Several of this morning´s papers report on a major study suggesting that all over-50s should take statins to cut their risk of suffering a heart attack or stroke.

Researchers reviewed findings from 27 trials involving 175,000 people, some of whom were at low risk of heart problems.

According to the Daily Mail, they found that the positives greatly exceeded any side-effects from taking the drugs, such as muscle weakness, diabetes and depression.

According to the Daily Telegraph, the researchers from Oxford University want national guidelines to be amended to lower the threshold for treatment to those with a one-in-10 risk over a decade.

As the majority of people in their fifties would qualify for statins under this criteria, it would be cheaper and easier to implement a blanket policy to save money on screening tests — which cost up to £700 per patient — to identify them, the study published online in The Lancet said.

Another route to a healthier, longer life is revealed in the Telegraph.

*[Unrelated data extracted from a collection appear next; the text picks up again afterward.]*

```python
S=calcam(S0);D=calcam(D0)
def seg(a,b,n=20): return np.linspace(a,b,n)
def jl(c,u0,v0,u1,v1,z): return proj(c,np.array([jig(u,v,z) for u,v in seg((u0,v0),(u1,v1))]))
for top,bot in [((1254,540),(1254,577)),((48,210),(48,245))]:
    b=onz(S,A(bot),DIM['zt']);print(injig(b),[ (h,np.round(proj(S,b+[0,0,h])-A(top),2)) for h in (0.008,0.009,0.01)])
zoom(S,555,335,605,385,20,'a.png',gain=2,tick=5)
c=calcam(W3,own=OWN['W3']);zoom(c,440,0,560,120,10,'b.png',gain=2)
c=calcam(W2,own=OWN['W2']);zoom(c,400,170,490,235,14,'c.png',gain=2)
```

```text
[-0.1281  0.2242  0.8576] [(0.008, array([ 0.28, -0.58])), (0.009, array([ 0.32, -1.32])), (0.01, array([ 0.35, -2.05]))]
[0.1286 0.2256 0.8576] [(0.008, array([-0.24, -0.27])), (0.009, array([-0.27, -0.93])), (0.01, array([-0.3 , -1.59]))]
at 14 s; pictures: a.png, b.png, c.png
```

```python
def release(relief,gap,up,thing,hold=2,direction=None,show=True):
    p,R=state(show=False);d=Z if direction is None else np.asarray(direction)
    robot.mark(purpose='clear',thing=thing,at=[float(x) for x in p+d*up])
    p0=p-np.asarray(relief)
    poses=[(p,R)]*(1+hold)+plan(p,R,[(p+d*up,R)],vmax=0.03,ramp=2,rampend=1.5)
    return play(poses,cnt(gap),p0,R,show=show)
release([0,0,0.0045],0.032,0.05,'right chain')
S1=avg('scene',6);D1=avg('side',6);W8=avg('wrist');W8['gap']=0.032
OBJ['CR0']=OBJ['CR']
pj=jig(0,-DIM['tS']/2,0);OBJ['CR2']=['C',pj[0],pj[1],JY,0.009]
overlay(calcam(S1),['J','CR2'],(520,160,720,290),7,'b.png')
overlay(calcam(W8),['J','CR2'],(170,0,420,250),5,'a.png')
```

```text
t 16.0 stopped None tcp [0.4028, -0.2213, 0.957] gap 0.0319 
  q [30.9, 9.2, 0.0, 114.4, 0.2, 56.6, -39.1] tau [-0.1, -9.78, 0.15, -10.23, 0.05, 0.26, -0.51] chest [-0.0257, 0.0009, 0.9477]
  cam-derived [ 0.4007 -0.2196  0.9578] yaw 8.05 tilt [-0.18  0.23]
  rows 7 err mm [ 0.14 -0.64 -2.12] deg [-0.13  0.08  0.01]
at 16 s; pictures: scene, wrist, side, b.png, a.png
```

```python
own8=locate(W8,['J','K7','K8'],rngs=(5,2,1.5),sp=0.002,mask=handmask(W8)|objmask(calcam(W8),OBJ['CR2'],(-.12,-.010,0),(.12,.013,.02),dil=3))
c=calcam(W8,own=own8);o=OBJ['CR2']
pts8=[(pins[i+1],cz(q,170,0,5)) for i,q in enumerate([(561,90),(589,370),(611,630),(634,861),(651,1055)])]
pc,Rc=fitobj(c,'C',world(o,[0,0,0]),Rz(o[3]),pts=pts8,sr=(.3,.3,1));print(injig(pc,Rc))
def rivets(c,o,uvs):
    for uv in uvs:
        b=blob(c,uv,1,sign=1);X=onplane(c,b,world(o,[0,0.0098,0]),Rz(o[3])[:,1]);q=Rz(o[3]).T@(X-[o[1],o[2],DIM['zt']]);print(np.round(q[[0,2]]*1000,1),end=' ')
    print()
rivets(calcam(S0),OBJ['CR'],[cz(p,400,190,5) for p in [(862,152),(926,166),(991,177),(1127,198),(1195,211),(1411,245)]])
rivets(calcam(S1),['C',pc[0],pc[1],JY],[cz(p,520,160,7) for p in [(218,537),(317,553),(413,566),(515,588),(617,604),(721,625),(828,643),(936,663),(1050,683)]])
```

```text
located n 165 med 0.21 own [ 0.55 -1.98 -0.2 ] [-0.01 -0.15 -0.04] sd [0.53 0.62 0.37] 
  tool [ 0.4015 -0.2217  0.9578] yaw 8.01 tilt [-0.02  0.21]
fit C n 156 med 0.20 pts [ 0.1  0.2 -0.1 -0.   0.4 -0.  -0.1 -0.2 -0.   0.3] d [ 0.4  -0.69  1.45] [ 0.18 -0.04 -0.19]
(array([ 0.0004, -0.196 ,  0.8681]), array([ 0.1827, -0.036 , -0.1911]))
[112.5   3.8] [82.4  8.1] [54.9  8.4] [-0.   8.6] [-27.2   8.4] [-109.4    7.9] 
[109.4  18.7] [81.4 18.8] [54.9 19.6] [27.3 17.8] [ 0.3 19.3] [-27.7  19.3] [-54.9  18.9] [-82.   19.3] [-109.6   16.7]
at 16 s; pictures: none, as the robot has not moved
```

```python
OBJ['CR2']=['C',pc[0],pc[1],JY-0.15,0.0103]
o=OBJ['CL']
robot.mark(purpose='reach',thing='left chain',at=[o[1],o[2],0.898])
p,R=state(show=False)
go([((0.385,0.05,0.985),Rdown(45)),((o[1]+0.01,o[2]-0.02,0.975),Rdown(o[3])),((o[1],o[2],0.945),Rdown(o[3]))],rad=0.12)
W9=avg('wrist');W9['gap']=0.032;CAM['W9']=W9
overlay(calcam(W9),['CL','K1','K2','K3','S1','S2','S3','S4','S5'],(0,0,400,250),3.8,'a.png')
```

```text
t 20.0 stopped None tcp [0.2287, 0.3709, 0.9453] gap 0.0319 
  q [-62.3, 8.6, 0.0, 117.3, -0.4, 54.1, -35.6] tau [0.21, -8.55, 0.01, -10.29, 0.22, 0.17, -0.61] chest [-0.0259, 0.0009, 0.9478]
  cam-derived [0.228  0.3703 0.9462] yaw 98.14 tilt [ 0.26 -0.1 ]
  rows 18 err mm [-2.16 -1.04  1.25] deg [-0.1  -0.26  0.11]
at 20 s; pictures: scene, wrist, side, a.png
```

A new study links drinking coffee to a lower risk of dying over a 14-year period, the paper says.

Researchers found that compared with people who did not drink coffee, men who consumed six or more cups a day where 10 per cent less likely to die during the 14 years of the study.

For women there were 15 per cent fewer deaths for those drinking six cups or more.

The findings, published in the New England Journal of Medicine, showed the effect was seen across almost all causes of death including heart disease, respiratory disease, stroke,diabetes, infections - and injuries and accidents.

The Telegraph reports that the researchers, from the US National Cancer Institute in Rockville, Maryland speculated that compounds contained in coffee such as antioxidants may be responsible for the findings.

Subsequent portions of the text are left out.